Jeremy Sewall

Jeremy Sewall may have been born in upstate New York, but he’s had the heart of a true New Englander since his childhood summers spent in Maine with his family, feasting on lobsters, clams and other New England specialties. The water, too, plays a large role in his lineage; fishing has been a Sewall family livelihood for generations. Today, Sewall sources his fresh lobsters from cousin Mark Sewall, who captains his 38-foot boat out of York Harbor, Maine. Regardless of his original zip code, few embody New England more than Sewall.

After graduating with honors from the Culinary Institute of America, Sewall worked in kitchens around the globe from Europe to California. Not surprisingly, he began his professional career in Maine at the Relais & Chateau White Barn Inn. Wanting to spread his wings, he moved to Europe, working for Albert Roux in London and Amsterdam before returning to Boston and a position at L’Espalier. From there, he moved to the West Coast, where he was immediately recognized for his flawless technique and passion for seafood by Bradley Ogden, the owner of the Lark Creek Inn in Larkspur, California.  In 2000, as Executive Chef of Lark Creek Inn, he was one of five chefs in the country nominated as a Rising Star Chef by the James Beard Foundation.

He moved back to the Northeast in 2003 as opening Executive Chef at the Michael Schlow-owned Great Bay restaurant, where he garnered accolades from The New York Times, Esquire, Gourmet and The Boston Globe, among others.

He left Great Bay to follow the dream of opening his own restaurant. In late February 2006, Sewall and his wife Lisa, a former pastry chef at L’Espalier, opened Lineage in Brookline, Massachusetts. Their appreciation for fresh ingredients and personal approach to Modern American cuisine were integral to the menu at Lineage and the restaurant was recognized by Bon Appetit, Food & Wine, Boston Magazine and other top publications.

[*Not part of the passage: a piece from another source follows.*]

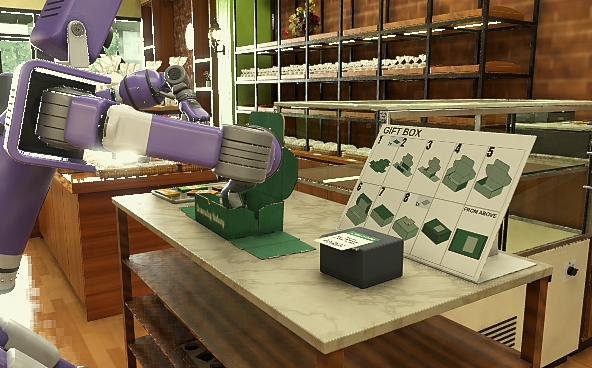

Building on the success of Lineage, Sewall opened Island Creek Oyster Bar in Boston’s Kenmore Square in 2010. In 2013, he and his partners opened an approachable beer and oyster bar, Row 34, in Boston’s Fort Point neighborhood to much acclaim. A second Row 34 in Portsmouth, New Hampshire soon followed, as well as a second Island Creek Oyster Bar in Burlington, MA. At the helm of the restaurants, he garnered many awards both locally and nationally – from Saveur, Zagat, Boston magazine, Bon Appetit, GQ and many more. Sewall has appeared on PBS’s hit show Simply Ming, Bravo’s Top Chef and The Food Network’s Beat Bobby Flay.

In 2021, after a successful decade in business together that gave rise to the conception of four revolutionary restaurants, Chef Sewall separated from his business partners, becoming the steward of the restaurants alongside Managing Partner Shore Gregory. The pandemic forced Boston’s Island Creek Oyster Bar to close permanently, and the Burlington location transformed into a Row 34, becoming the brand’s third outpost, followed by a fourth location in Cambridge in 2023.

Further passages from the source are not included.